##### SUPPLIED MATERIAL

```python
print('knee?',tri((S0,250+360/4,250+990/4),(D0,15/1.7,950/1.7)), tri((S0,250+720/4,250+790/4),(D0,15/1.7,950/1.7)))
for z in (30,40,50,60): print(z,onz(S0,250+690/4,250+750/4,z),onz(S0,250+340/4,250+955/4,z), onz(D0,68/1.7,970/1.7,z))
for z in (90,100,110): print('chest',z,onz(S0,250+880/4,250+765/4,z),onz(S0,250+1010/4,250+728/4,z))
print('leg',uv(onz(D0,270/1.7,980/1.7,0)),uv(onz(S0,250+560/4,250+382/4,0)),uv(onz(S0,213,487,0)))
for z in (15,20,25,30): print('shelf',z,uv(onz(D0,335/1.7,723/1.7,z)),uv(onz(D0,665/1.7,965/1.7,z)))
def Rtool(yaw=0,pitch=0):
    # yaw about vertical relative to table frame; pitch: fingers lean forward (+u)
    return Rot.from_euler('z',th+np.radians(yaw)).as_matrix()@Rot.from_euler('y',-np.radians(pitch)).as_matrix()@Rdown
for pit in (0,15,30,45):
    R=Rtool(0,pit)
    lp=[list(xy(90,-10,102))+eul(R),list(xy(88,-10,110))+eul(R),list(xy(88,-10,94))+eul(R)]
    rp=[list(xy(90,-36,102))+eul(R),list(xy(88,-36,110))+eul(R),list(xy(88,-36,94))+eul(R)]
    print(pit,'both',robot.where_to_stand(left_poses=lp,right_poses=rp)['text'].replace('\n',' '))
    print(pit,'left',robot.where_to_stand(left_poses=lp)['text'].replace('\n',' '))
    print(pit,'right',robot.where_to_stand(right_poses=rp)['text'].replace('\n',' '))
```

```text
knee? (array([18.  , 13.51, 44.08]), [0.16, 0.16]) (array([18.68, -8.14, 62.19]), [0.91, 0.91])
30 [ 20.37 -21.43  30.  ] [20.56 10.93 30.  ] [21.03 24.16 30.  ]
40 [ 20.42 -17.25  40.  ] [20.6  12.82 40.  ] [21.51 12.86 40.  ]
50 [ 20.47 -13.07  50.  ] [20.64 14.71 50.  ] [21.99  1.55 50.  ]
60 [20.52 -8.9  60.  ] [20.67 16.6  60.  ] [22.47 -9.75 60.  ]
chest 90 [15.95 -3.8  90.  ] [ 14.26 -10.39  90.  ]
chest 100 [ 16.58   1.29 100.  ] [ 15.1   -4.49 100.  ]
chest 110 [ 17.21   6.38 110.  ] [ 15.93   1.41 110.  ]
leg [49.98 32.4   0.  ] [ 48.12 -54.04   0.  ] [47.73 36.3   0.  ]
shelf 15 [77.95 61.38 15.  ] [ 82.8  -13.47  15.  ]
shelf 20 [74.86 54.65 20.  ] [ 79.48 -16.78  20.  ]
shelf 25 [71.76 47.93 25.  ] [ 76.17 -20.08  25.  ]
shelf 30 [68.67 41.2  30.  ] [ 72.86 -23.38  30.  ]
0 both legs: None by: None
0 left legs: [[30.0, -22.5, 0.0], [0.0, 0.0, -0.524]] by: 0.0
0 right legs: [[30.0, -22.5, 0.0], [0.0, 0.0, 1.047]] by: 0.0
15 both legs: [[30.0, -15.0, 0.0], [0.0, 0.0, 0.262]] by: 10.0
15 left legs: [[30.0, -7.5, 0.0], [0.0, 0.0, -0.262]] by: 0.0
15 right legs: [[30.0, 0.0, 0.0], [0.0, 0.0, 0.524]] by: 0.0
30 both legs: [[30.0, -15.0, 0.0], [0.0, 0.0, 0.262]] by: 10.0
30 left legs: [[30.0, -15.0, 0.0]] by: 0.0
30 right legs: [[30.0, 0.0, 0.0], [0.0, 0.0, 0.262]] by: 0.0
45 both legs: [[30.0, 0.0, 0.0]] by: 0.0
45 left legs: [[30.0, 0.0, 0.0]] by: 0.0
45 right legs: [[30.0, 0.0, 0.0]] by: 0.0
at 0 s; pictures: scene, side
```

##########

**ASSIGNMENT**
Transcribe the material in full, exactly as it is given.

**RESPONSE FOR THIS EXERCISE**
```python
print('knee?',tri((S0,250+360/4,250+990/4),(D0,15/1.7,950/1.7)), tri((S0,250+720/4,250+790/4),(D0,15/1.7,950/1.7)))
for z in (30,40,50,60): print(z,onz(S0,250+690/4,250+750/4,z),onz(S0,250+340/4,250+955/4,z), onz(D0,68/1.7,970/1.7,z))
for z in (90,100,110): print('chest',z,onz(S0,250+880/4,250+765/4,z),onz(S0,250+1010/4,250+728/4,z))
print('leg',uv(onz(D0,270/1.7,980/1.7,0)),uv(onz(S0,250+560/4,250+382/4,0)),uv(onz(S0,213,487,0)))
for z in (15,20,25,30): print('shelf',z,uv(onz(D0,335/1.7,723/1.7,z)),uv(onz(D0,665/1.7,965/1.7,z)))
def Rtool(yaw=0,pitch=0):
    # yaw about vertical relative to table frame; pitch: fingers lean forward (+u)
    return Rot.from_euler('z',th+np.radians(yaw)).as_matrix()@Rot.from_euler('y',-np.radians(pitch)).as_matrix()@Rdown
for pit in (0,15,30,45):
    R=Rtool(0,pit)
    lp=[list(xy(90,-10,102))+eul(R),list(xy(88,-10,110))+eul(R),list(xy(88,-10,94))+eul(R)]
    rp=[list(xy(90,-36,102))+eul(R),list(xy(88,-36,110))+eul(R),list(xy(88,-36,94))+eul(R)]
    print(pit,'both',robot.where_to_stand(left_poses=lp,right_poses=rp)['text'].replace('\n',' '))
    print(pit,'left',robot.where_to_stand(left_poses=lp)['text'].replace('\n',' '))
    print(pit,'right',robot.where_to_stand(right_poses=rp)['text'].replace('\n',' '))
```

```text
knee? (array([18.  , 13.51, 44.08]), [0.16, 0.16]) (array([18.68, -8.14, 62.19]), [0.91, 0.91])
30 [ 20.37 -21.43  30.  ] [20.56 10.93 30.  ] [21.03 24.16 30.  ]
40 [ 20.42 -17.25  40.  ] [20.6  12.82 40.  ] [21.51 12.86 40.  ]
50 [ 20.47 -13.07  50.  ] [20.64 14.71 50.  ] [21.99  1.55 50.  ]
60 [20.52 -8.9  60.  ] [20.67 16.6  60.  ] [22.47 -9.75 60.  ]
chest 90 [15.95 -3.8  90.  ] [ 14.26 -10.39  90.  ]
chest 100 [ 16.58   1.29 100.  ] [ 15.1   -4.49 100.  ]
chest 110 [ 17.21   6.38 110.  ] [ 15.93   1.41 110.  ]
leg [49.98 32.4   0.  ] [ 48.12 -54.04   0.  ] [47.73 36.3   0.  ]
shelf 15 [77.95 61.38 15.  ] [ 82.8  -13.47  15.  ]
shelf 20 [74.86 54.65 20.  ] [ 79.48 -16.78  20.  ]
shelf 25 [71.76 47.93 25.  ] [ 76.17 -20.08  25.  ]
shelf 30 [68.67 41.2  30.  ] [ 72.86 -23.38  30.  ]
0 both legs: None by: None
0 left legs: [[30.0, -22.5, 0.0], [0.0, 0.0, -0.524]] by: 0.0
0 right legs: [[30.0, -22.5, 0.0], [0.0, 0.0, 1.047]] by: 0.0
15 both legs: [[30.0, -15.0, 0.0], [0.0, 0.0, 0.262]] by: 10.0
15 left legs: [[30.0, -7.5, 0.0], [0.0, 0.0, -0.262]] by: 0.0
15 right legs: [[30.0, 0.0, 0.0], [0.0, 0.0, 0.524]] by: 0.0
30 both legs: [[30.0, -15.0, 0.0], [0.0, 0.0, 0.262]] by: 10.0
30 left legs: [[30.0, -15.0, 0.0]] by: 0.0
30 right legs: [[30.0, 0.0, 0.0], [0.0, 0.0, 0.262]] by: 0.0
45 both legs: [[30.0, 0.0, 0.0]] by: 0.0
45 left legs: [[30.0, 0.0, 0.0]] by: 0.0
45 right legs: [[30.0, 0.0, 0.0]] by: 0.0
at 0 s; pictures: scene, side
```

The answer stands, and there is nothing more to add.